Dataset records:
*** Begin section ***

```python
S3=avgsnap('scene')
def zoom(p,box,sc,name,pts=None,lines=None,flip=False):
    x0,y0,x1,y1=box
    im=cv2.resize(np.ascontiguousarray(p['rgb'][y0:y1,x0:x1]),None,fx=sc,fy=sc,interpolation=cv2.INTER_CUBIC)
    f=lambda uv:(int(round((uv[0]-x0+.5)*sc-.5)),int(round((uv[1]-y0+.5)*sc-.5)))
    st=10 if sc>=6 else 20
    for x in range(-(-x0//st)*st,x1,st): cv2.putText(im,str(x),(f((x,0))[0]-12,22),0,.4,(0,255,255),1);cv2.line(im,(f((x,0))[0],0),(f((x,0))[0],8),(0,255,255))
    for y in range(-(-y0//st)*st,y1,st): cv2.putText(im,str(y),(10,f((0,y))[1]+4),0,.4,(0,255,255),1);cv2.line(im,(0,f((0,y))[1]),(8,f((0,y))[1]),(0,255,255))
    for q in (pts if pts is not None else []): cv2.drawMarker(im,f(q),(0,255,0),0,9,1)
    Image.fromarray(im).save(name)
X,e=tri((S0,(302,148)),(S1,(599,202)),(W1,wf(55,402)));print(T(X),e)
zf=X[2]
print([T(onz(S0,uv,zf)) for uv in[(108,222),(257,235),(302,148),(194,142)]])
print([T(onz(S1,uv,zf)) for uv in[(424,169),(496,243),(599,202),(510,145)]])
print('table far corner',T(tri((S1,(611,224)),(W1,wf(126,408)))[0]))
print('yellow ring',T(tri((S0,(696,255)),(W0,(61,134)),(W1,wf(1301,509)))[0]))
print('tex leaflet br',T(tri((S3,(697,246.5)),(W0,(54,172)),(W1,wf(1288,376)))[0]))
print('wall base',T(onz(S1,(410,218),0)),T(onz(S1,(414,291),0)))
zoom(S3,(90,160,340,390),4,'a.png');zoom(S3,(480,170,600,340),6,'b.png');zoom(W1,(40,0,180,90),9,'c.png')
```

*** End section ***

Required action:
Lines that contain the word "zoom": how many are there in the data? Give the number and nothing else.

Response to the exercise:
2